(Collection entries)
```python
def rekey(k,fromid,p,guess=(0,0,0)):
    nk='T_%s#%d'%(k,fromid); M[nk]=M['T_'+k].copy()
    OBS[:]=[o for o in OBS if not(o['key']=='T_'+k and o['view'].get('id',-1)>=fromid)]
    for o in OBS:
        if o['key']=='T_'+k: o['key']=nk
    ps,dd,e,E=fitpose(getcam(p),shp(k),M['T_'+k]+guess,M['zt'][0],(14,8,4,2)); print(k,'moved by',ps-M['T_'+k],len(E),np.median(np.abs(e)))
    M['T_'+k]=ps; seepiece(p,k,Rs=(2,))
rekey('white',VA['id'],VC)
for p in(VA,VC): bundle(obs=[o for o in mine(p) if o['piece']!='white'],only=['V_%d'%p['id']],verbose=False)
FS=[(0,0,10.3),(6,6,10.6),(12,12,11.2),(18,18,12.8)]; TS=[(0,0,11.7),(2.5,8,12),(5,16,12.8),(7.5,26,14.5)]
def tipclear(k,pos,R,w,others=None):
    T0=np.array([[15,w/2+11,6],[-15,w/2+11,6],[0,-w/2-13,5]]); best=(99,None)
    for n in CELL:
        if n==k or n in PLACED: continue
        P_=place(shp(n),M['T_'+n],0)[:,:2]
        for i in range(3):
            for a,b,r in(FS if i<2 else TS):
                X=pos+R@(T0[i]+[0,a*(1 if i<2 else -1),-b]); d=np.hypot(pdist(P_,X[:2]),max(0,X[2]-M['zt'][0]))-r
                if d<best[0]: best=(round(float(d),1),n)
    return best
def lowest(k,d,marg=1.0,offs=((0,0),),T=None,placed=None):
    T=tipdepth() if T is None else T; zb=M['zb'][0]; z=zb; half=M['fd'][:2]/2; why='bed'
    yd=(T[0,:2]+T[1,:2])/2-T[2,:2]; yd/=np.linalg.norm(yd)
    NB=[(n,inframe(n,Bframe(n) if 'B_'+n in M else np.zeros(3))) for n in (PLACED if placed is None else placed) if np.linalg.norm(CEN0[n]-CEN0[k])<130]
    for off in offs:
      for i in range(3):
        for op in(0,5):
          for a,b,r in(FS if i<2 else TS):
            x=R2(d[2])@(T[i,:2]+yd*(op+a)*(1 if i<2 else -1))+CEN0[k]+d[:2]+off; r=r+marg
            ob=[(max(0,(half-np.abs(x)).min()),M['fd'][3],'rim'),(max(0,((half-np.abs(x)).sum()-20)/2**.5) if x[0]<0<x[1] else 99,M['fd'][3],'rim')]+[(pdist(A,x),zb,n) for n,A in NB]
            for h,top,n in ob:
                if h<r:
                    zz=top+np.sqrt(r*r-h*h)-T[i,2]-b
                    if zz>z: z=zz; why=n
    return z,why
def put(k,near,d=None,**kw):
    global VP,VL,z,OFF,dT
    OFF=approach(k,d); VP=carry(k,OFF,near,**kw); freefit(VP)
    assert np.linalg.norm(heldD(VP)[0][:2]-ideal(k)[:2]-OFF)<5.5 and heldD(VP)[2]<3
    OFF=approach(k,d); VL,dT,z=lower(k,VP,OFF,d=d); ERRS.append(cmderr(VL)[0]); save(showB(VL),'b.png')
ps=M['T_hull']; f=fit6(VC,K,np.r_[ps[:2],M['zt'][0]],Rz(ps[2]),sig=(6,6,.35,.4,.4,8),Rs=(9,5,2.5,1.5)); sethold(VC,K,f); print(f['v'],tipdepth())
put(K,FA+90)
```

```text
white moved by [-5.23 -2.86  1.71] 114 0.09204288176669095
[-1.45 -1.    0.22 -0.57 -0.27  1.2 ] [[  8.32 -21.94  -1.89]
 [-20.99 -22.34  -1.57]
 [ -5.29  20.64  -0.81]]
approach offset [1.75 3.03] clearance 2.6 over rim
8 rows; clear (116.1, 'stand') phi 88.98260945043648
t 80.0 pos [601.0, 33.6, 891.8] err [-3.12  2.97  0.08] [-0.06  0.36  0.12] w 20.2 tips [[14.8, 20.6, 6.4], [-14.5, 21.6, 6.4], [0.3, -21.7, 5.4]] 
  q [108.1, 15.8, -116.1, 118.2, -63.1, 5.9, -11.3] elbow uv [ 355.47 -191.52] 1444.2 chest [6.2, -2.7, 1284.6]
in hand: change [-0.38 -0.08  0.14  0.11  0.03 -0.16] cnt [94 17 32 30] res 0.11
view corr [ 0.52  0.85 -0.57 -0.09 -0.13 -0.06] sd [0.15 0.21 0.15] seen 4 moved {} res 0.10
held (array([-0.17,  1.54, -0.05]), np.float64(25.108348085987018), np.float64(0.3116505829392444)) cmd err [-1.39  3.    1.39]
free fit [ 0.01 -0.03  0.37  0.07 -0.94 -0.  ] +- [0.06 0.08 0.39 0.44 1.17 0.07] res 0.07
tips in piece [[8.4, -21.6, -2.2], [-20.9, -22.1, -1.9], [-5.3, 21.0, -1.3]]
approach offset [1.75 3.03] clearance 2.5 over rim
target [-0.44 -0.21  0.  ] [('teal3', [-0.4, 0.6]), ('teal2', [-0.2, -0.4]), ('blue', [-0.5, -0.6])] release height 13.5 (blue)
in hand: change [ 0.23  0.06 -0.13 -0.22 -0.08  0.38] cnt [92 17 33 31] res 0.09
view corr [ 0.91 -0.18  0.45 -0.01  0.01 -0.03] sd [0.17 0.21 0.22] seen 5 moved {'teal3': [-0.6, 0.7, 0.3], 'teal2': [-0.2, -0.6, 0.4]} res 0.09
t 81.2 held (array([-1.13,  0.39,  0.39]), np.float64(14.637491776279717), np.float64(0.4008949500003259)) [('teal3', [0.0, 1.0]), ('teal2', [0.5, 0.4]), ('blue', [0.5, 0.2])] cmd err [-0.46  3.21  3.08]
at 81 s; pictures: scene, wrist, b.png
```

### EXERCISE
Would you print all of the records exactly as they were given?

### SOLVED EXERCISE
```python
def rekey(k,fromid,p,guess=(0,0,0)):
    nk='T_%s#%d'%(k,fromid); M[nk]=M['T_'+k].copy()
    OBS[:]=[o for o in OBS if not(o['key']=='T_'+k and o['view'].get('id',-1)>=fromid)]
    for o in OBS:
        if o['key']=='T_'+k: o['key']=nk
    ps,dd,e,E=fitpose(getcam(p),shp(k),M['T_'+k]+guess,M['zt'][0],(14,8,4,2)); print(k,'moved by',ps-M['T_'+k],len(E),np.median(np.abs(e)))
    M['T_'+k]=ps; seepiece(p,k,Rs=(2,))
rekey('white',VA['id'],VC)
for p in(VA,VC): bundle(obs=[o for o in mine(p) if o['piece']!='white'],only=['V_%d'%p['id']],verbose=False)
FS=[(0,0,10.3),(6,6,10.6),(12,12,11.2),(18,18,12.8)]; TS=[(0,0,11.7),(2.5,8,12),(5,16,12.8),(7.5,26,14.5)]
def tipclear(k,pos,R,w,others=None):
    T0=np.array([[15,w/2+11,6],[-15,w/2+11,6],[0,-w/2-13,5]]); best=(99,None)
    for n in CELL:
        if n==k or n in PLACED: continue
        P_=place(shp(n),M['T_'+n],0)[:,:2]
        for i in range(3):
            for a,b,r in(FS if i<2 else TS):
                X=pos+R@(T0[i]+[0,a*(1 if i<2 else -1),-b]); d=np.hypot(pdist(P_,X[:2]),max(0,X[2]-M['zt'][0]))-r
                if d<best[0]: best=(round(float(d),1),n)
    return best
def lowest(k,d,marg=1.0,offs=((0,0),),T=None,placed=None):
    T=tipdepth() if T is None else T; zb=M['zb'][0]; z=zb; half=M['fd'][:2]/2; why='bed'
    yd=(T[0,:2]+T[1,:2])/2-T[2,:2]; yd/=np.linalg.norm(yd)
    NB=[(n,inframe(n,Bframe(n) if 'B_'+n in M else np.zeros(3))) for n in (PLACED if placed is None else placed) if np.linalg.norm(CEN0[n]-CEN0[k])<130]
    for off in offs:
      for i in range(3):
        for op in(0,5):
          for a,b,r in(FS if i<2 else TS):
            x=R2(d[2])@(T[i,:2]+yd*(op+a)*(1 if i<2 else -1))+CEN0[k]+d[:2]+off; r=r+marg
            ob=[(max(0,(half-np.abs(x)).min()),M['fd'][3],'rim'),(max(0,((half-np.abs(x)).sum()-20)/2**.5) if x[0]<0<x[1] else 99,M['fd'][3],'rim')]+[(pdist(A,x),zb,n) for n,A in NB]
            for h,top,n in ob:
                if h<r:
                    zz=top+np.sqrt(r*r-h*h)-T[i,2]-b
                    if zz>z: z=zz; why=n
    return z,why
def put(k,near,d=None,**kw):
    global VP,VL,z,OFF,dT
    OFF=approach(k,d); VP=carry(k,OFF,near,**kw); freefit(VP)
    assert np.linalg.norm(heldD(VP)[0][:2]-ideal(k)[:2]-OFF)<5.5 and heldD(VP)[2]<3
    OFF=approach(k,d); VL,dT,z=lower(k,VP,OFF,d=d); ERRS.append(cmderr(VL)[0]); save(showB(VL),'b.png')
ps=M['T_hull']; f=fit6(VC,K,np.r_[ps[:2],M['zt'][0]],Rz(ps[2]),sig=(6,6,.35,.4,.4,8),Rs=(9,5,2.5,1.5)); sethold(VC,K,f); print(f['v'],tipdepth())
put(K,FA+90)
```

```text
white moved by [-5.23 -2.86  1.71] 114 0.09204288176669095
[-1.45 -1.    0.22 -0.57 -0.27  1.2 ] [[  8.32 -21.94  -1.89]
 [-20.99 -22.34  -1.57]
 [ -5.29  20.64  -0.81]]
approach offset [1.75 3.03] clearance 2.6 over rim
8 rows; clear (116.1, 'stand') phi 88.98260945043648
t 80.0 pos [601.0, 33.6, 891.8] err [-3.12  2.97  0.08] [-0.06  0.36  0.12] w 20.2 tips [[14.8, 20.6, 6.4], [-14.5, 21.6, 6.4], [0.3, -21.7, 5.4]] 
  q [108.1, 15.8, -116.1, 118.2, -63.1, 5.9, -11.3] elbow uv [ 355.47 -191.52] 1444.2 chest [6.2, -2.7, 1284.6]
in hand: change [-0.38 -0.08  0.14  0.11  0.03 -0.16] cnt [94 17 32 30] res 0.11
view corr [ 0.52  0.85 -0.57 -0.09 -0.13 -0.06] sd [0.15 0.21 0.15] seen 4 moved {} res 0.10
held (array([-0.17,  1.54, -0.05]), np.float64(25.108348085987018), np.float64(0.3116505829392444)) cmd err [-1.39  3.    1.39]
free fit [ 0.01 -0.03  0.37  0.07 -0.94 -0.  ] +- [0.06 0.08 0.39 0.44 1.17 0.07] res 0.07
tips in piece [[8.4, -21.6, -2.2], [-20.9, -22.1, -1.9], [-5.3, 21.0, -1.3]]
approach offset [1.75 3.03] clearance 2.5 over rim
target [-0.44 -0.21  0.  ] [('teal3', [-0.4, 0.6]), ('teal2', [-0.2, -0.4]), ('blue', [-0.5, -0.6])] release height 13.5 (blue)
in hand: change [ 0.23  0.06 -0.13 -0.22 -0.08  0.38] cnt [92 17 33 31] res 0.09
view corr [ 0.91 -0.18  0.45 -0.01  0.01 -0.03] sd [0.17 0.21 0.22] seen 5 moved {'teal3': [-0.6, 0.7, 0.3], 'teal2': [-0.2, -0.6, 0.4]} res 0.09
t 81.2 held (array([-1.13,  0.39,  0.39]), np.float64(14.637491776279717), np.float64(0.4008949500003259)) [('teal3', [0.0, 1.0]), ('teal2', [0.5, 0.4]), ('blue', [0.5, 0.2])] cmd err [-0.46  3.21  3.08]
at 81 s; pictures: scene, wrist, b.png
```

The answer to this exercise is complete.